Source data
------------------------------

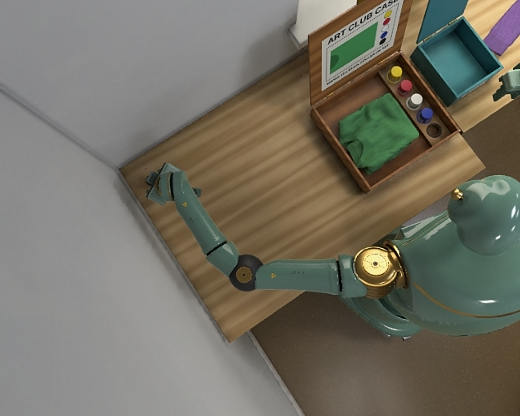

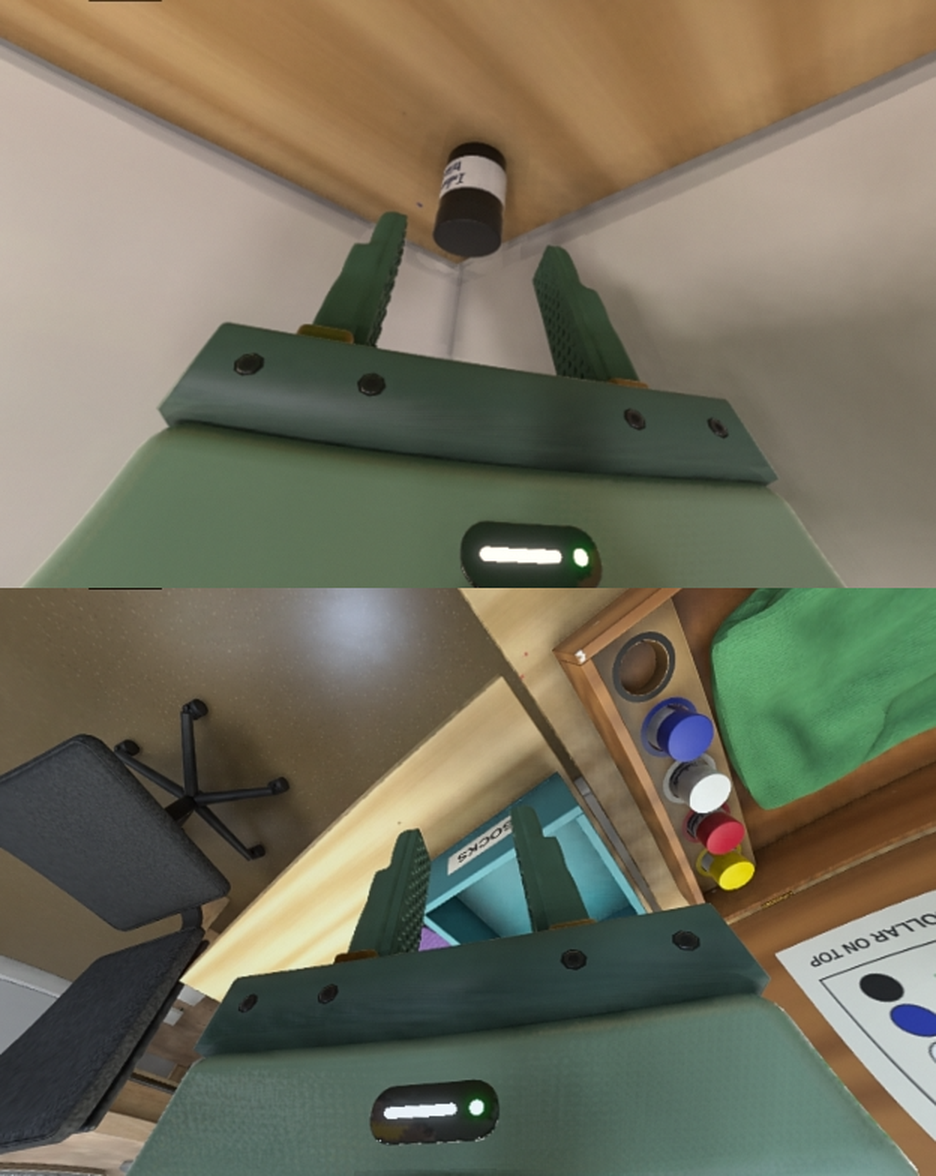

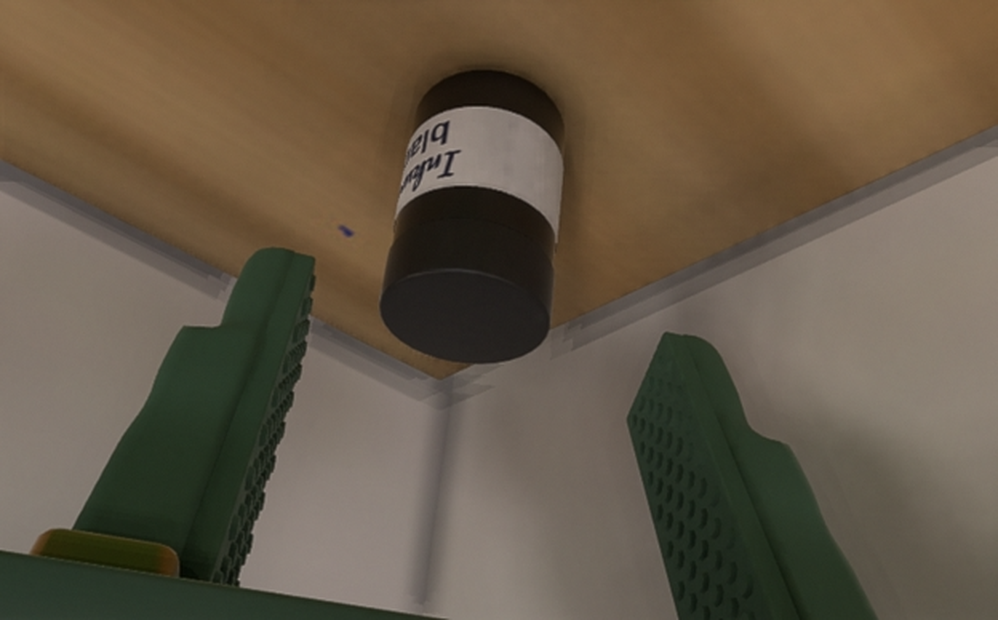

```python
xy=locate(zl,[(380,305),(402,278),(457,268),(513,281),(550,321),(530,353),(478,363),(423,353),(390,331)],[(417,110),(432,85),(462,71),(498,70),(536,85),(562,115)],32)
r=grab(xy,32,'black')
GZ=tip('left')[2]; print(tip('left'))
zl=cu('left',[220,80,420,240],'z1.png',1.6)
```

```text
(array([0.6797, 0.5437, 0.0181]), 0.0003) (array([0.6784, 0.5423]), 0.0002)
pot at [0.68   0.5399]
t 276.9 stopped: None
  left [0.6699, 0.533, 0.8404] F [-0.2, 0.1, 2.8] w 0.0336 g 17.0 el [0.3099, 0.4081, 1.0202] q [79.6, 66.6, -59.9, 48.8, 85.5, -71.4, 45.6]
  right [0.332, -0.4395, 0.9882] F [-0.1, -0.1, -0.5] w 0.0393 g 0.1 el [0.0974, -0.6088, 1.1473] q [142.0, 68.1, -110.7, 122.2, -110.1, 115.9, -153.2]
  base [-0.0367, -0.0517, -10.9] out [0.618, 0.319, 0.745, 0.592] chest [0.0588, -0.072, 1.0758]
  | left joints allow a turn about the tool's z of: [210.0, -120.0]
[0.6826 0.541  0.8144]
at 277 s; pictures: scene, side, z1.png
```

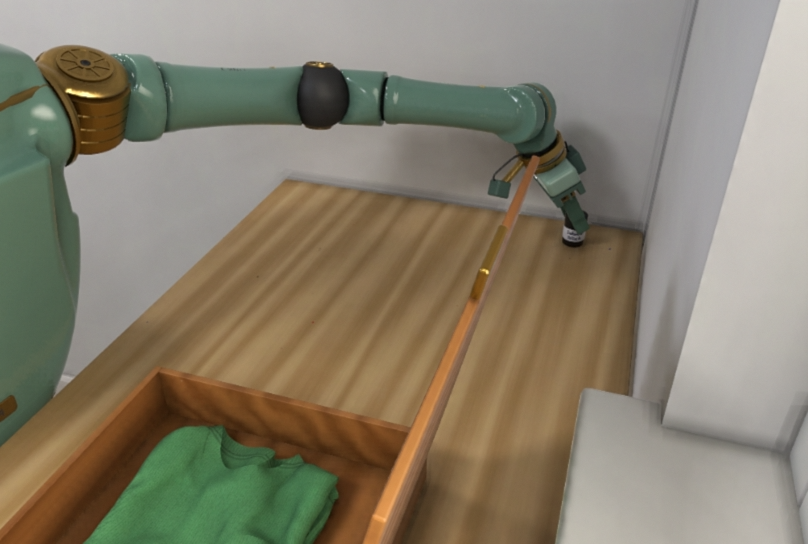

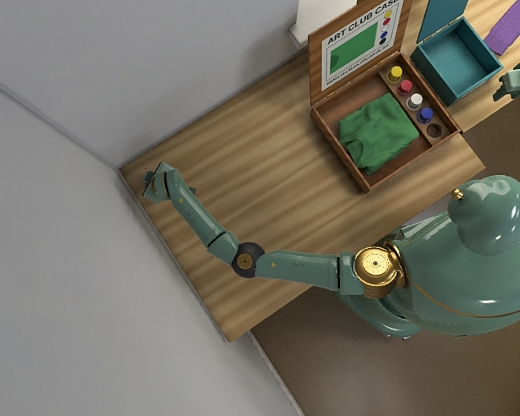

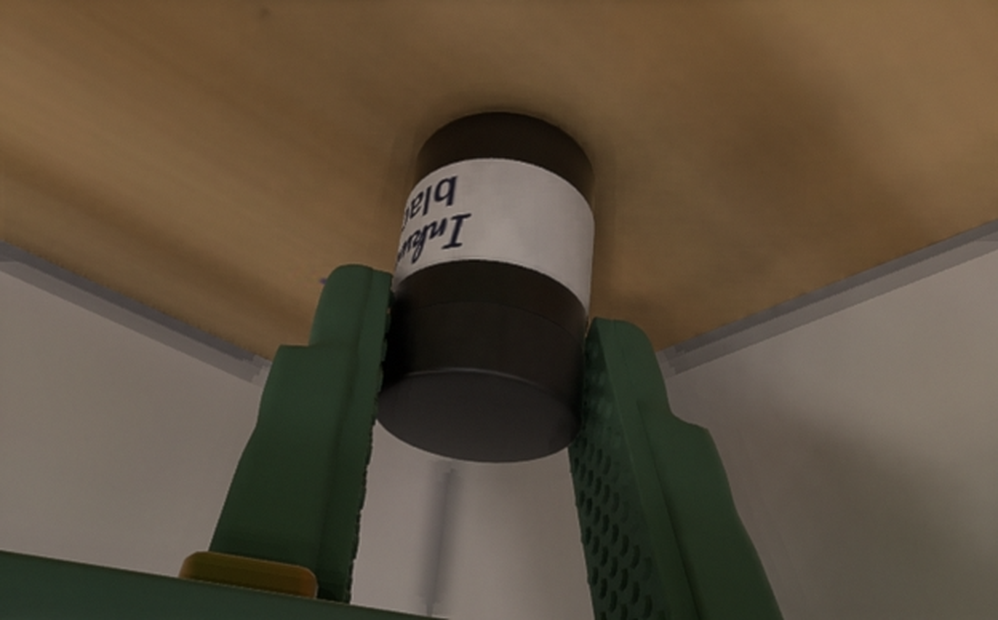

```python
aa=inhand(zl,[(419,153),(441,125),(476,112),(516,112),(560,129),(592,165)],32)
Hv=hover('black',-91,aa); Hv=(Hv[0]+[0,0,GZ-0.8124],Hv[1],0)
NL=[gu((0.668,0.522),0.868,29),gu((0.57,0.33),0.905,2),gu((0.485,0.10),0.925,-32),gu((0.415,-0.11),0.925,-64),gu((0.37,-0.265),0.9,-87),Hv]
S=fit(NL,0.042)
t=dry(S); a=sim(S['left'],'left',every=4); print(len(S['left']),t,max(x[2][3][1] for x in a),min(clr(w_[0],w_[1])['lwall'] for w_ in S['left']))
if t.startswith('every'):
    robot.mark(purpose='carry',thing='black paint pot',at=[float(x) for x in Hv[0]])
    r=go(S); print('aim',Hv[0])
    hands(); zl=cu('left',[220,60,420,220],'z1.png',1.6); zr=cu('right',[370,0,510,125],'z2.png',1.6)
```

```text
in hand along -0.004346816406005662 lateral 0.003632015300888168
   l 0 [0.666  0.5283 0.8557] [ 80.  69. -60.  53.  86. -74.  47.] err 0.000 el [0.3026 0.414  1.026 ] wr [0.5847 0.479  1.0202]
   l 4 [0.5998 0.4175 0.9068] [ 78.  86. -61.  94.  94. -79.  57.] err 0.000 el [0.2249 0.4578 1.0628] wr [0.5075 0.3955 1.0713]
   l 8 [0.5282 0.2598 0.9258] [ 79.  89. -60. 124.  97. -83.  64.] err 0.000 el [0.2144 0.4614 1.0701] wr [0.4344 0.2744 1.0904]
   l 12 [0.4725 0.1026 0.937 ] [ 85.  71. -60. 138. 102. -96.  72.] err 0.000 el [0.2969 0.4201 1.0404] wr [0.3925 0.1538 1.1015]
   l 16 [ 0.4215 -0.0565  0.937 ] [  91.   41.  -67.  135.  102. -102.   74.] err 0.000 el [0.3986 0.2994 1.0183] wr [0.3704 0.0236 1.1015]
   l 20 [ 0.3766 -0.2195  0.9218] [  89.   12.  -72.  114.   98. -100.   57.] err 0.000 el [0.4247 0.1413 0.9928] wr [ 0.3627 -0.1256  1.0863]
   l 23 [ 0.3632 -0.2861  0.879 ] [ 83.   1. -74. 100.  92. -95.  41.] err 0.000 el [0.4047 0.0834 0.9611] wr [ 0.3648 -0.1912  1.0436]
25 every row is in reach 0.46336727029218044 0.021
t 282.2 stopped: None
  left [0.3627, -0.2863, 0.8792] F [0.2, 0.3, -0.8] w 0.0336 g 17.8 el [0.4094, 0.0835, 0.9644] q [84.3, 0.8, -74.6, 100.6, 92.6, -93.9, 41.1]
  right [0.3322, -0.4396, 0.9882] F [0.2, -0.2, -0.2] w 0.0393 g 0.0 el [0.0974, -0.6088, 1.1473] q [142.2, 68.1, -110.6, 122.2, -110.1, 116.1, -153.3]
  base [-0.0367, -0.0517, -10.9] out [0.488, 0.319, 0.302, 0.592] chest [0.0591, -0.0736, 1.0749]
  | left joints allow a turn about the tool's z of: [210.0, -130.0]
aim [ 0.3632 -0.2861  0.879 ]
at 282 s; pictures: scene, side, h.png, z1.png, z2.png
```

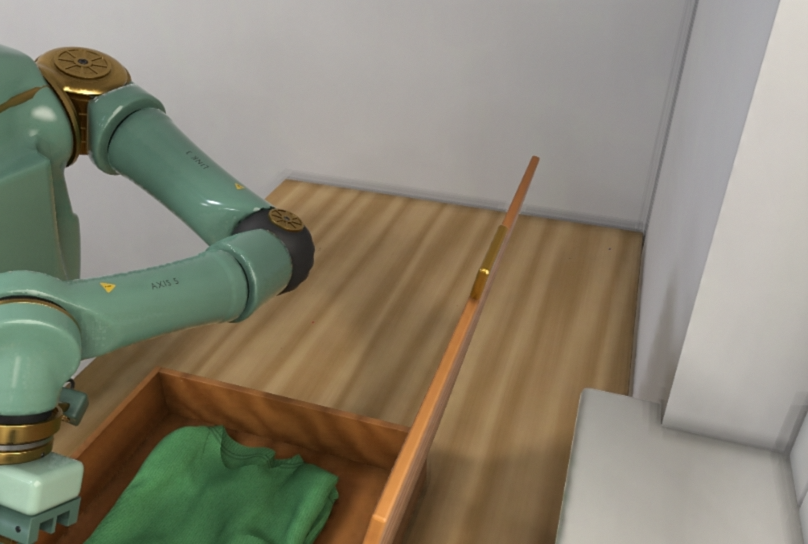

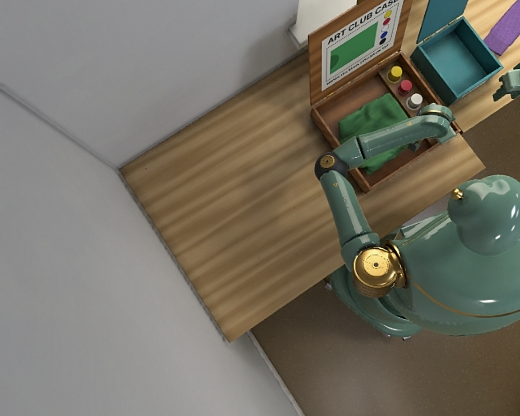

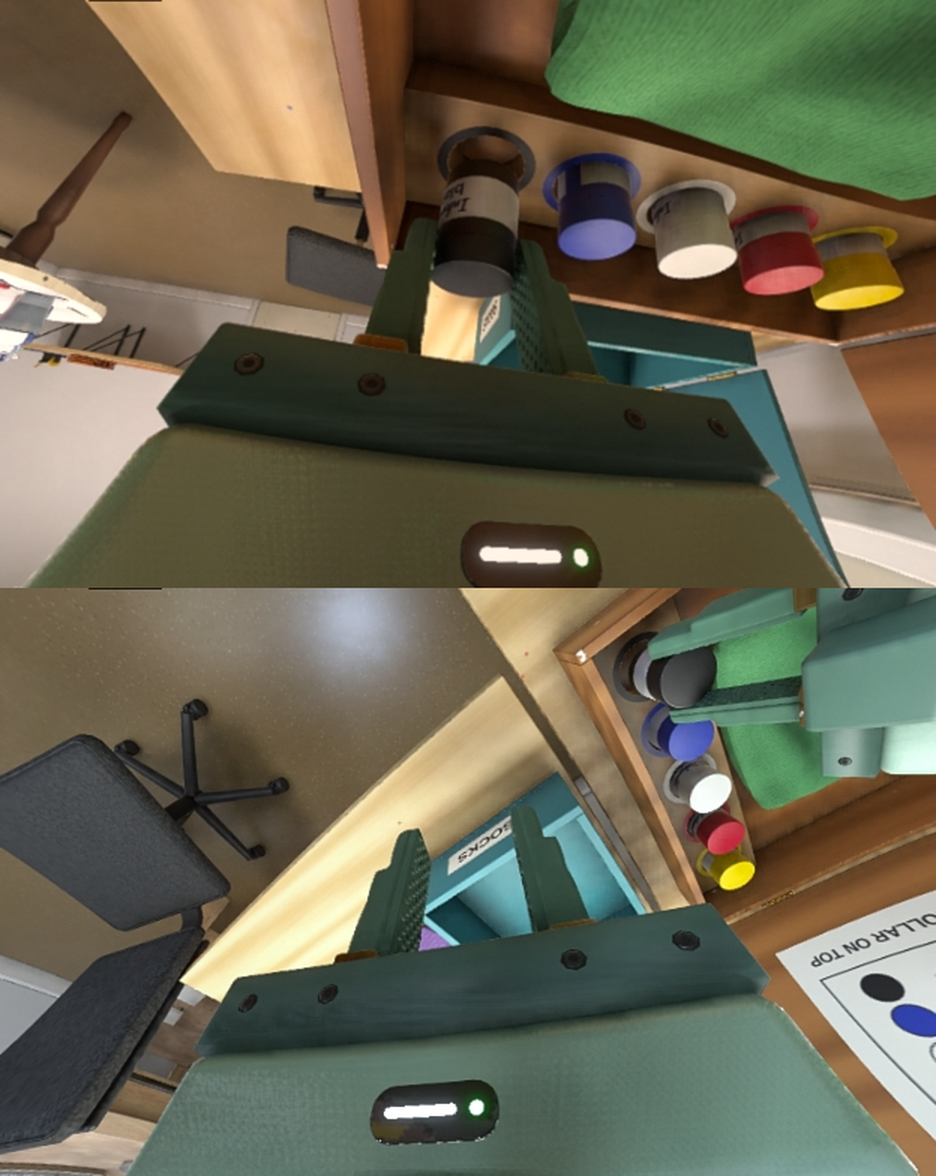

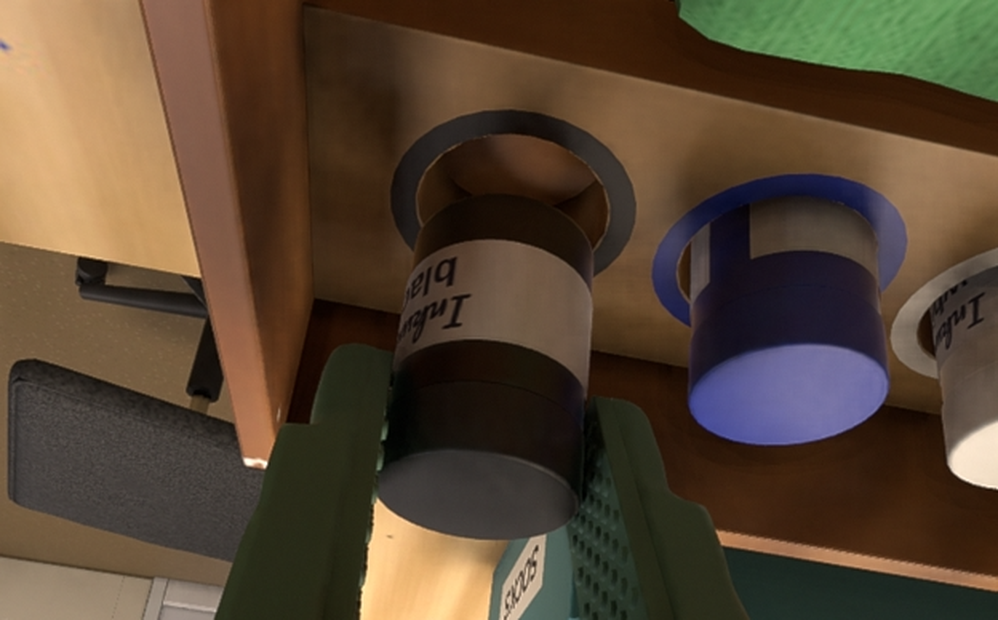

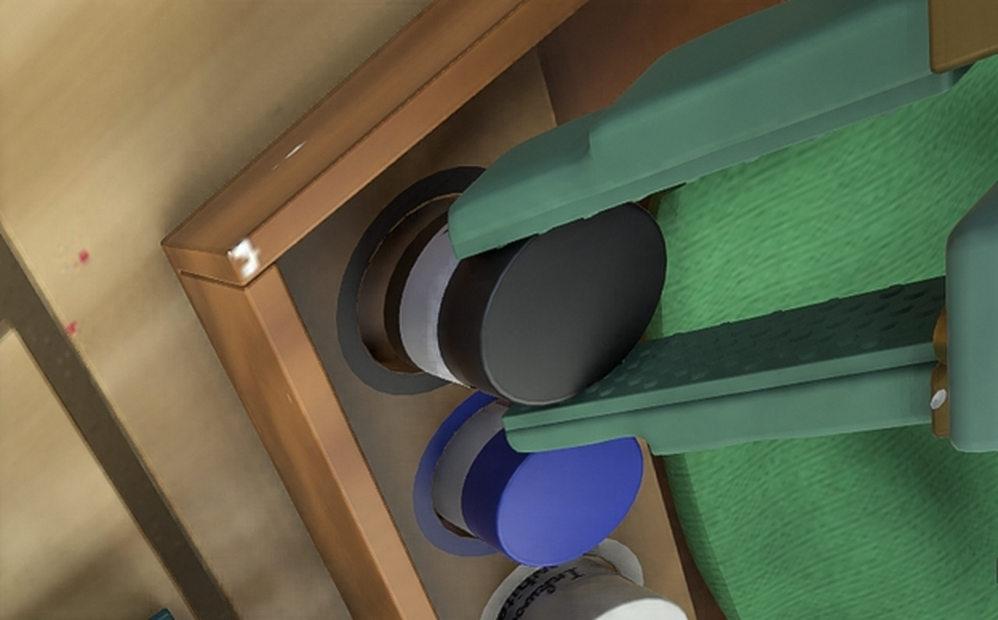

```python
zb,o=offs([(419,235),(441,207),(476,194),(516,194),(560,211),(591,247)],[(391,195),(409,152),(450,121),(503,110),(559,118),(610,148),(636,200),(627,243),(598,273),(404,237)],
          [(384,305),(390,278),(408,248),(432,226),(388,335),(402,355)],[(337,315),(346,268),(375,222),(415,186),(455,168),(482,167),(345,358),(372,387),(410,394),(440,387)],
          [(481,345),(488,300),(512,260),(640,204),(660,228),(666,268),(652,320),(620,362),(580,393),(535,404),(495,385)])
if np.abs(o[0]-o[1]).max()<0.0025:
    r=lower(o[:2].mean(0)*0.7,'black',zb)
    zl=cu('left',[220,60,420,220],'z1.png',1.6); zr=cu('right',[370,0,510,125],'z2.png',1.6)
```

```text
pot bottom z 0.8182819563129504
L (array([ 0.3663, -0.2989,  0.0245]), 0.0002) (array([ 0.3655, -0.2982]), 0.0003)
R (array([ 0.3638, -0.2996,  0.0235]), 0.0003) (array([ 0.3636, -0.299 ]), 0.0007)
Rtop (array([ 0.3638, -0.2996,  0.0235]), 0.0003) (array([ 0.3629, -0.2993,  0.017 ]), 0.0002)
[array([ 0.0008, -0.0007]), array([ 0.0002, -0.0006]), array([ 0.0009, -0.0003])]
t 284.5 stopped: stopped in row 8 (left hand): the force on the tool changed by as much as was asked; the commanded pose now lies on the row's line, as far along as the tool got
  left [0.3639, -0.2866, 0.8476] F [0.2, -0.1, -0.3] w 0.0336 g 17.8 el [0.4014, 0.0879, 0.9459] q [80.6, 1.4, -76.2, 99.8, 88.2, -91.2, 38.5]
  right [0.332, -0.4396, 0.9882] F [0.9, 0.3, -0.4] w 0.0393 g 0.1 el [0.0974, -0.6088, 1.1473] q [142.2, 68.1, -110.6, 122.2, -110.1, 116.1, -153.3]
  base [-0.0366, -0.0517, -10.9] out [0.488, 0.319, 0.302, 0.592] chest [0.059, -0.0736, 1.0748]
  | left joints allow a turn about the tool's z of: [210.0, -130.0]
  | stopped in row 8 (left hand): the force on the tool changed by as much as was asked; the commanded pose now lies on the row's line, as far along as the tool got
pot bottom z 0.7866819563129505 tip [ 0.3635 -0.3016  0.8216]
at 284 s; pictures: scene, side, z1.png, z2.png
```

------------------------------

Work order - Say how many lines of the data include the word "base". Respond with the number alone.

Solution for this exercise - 3